By Dr. Ozempic McMuffin, Nutritional Litigation Correspondent March 3, 2026 – Washington, D.C.
WASHINGTON—In a landmark settlement that will rewrite every middle-school health textbook for the next decade, the U.S. Department of Agriculture has officially retired the food pyramid after 33 years of service and replaced it with the Food Rhombus—a shape Big Pharma’s lawyers successfully argued was “the only geometric figure capable of accommodating semaglutide as a foundational food group.”
The lawsuit, filed jointly by Novo Nordisk, Eli Lilly, Pfizer, and a shadowy consortium of weight-loss-injectable manufacturers, claimed the traditional pyramid’s triangular structure “discriminated against pharmaceuticals” by excluding them from the base. “The pyramid is exclusionary,” read the 1,400-page complaint. “It privileges carbohydrates and vegetables while marginalizing life-saving injections that literally melt fat off Americans. This is structural oppression.”
USDA Secretary Tom Vilsack, looking visibly defeated while holding a novelty rhombus-shaped pizza slice, announced the change at a press conference flanked by executives in lab coats. “After careful consideration—and several seven-figure donations—we have concluded that the Food Rhombus better reflects modern American dietary reality,” he said. “It’s not a pyramid scheme anymore. It’s a rhombus scheme.”
The new Food Rhombus guidelines divide daily nutrition into four equal sides:
- Ozempic/Wegovy/Mounjaro (Base Layer) – 40–50% of daily calories should now be replaced by weekly subcutaneous injections. “Protein, fiber, and satiety are now delivered via needle,” explained lead researcher Dr. Chad Bariatric. “Bread is optional. Tirzepatide is mandatory.”

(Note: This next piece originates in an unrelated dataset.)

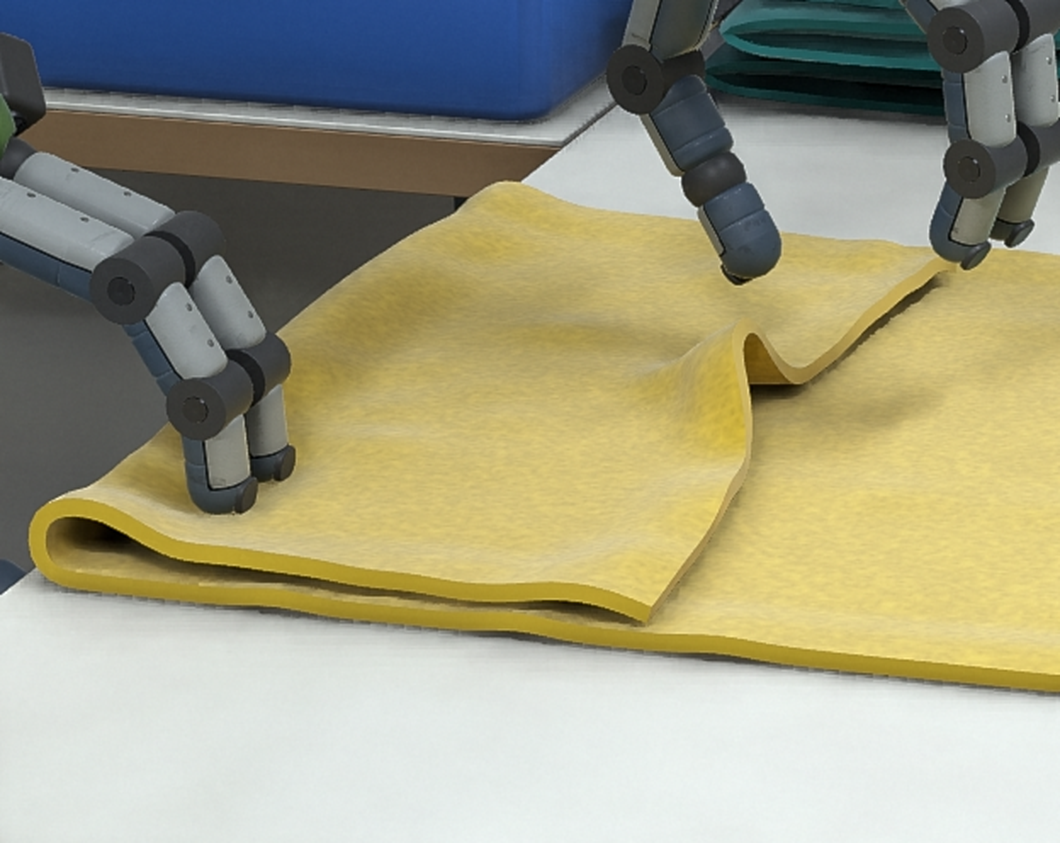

- Ultra-Processed Snack Dust – The right side of the rhombus is dedicated to the colorful dust left at the bottom of chip bags, now reclassified as “micronutrient delivery systems.”

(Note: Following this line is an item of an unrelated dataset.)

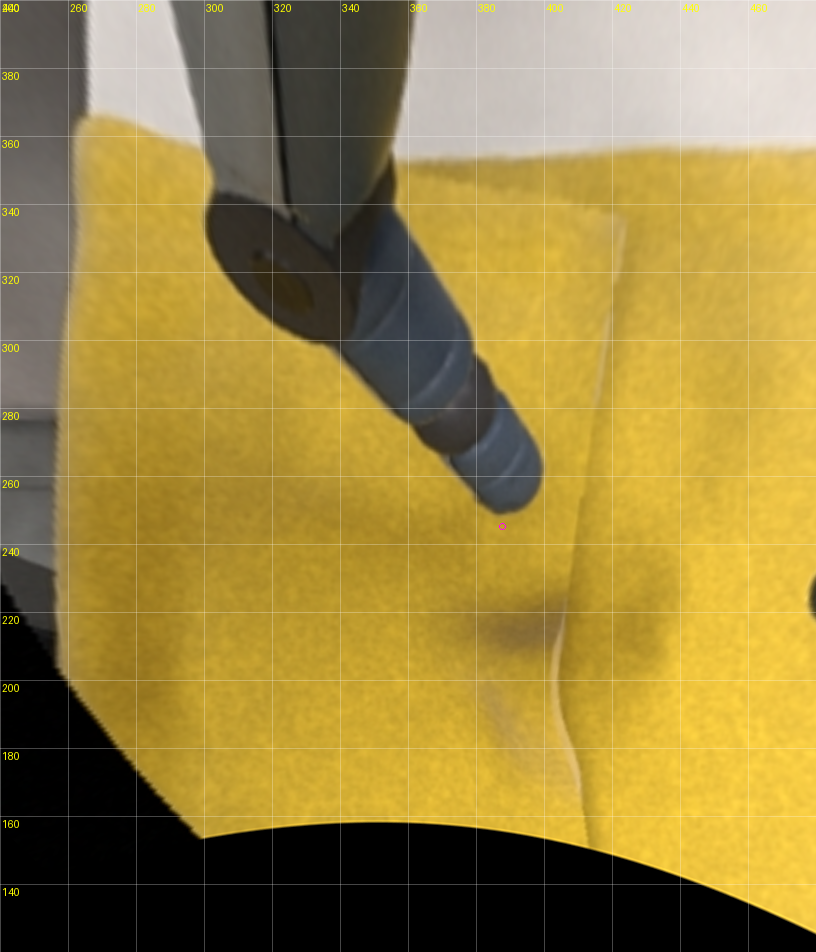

- Energy Drinks & Diet Coke – Left side. Because hydration is for quitters.
- Regret & Self-Loathing – The top point, to be consumed in moderation but almost always exceeded.
Nutritionists who dared criticize the change were quickly labeled “anti-science” and “body-positive extremists.” The American Heart Association issued a mild statement of concern, then immediately accepted a $12 million research grant from Eli Lilly “to study the cardiovascular benefits of rapid weight loss via GLP-1 agonists.”

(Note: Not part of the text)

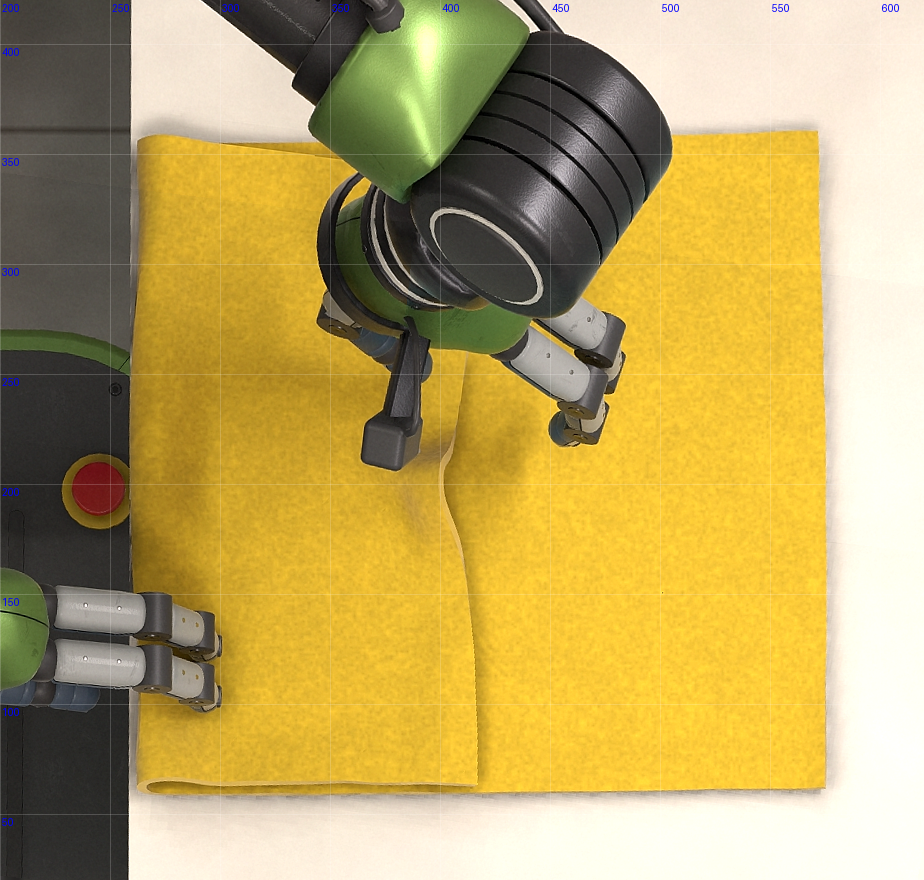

Social media erupted with memes of the old pyramid weeping while the rhombus flexed in the mirror, caption: “When your food guide gets on Ozempic and starts gatekeeping carbs.”
As of today, every public-school lunch tray must now include a QR code linking to a free trial of Wegovy, and the USDA’s official motto has been updated to: “MyPlate? Nah. MyRhombus.”
Big Pharma’s next target: allegedly suing the MyPlate initiative to become the MyParallelogram so statins can finally get equal billing with kale.
The rhombus is here. Resistance is futile. Your pancreas already surrendered.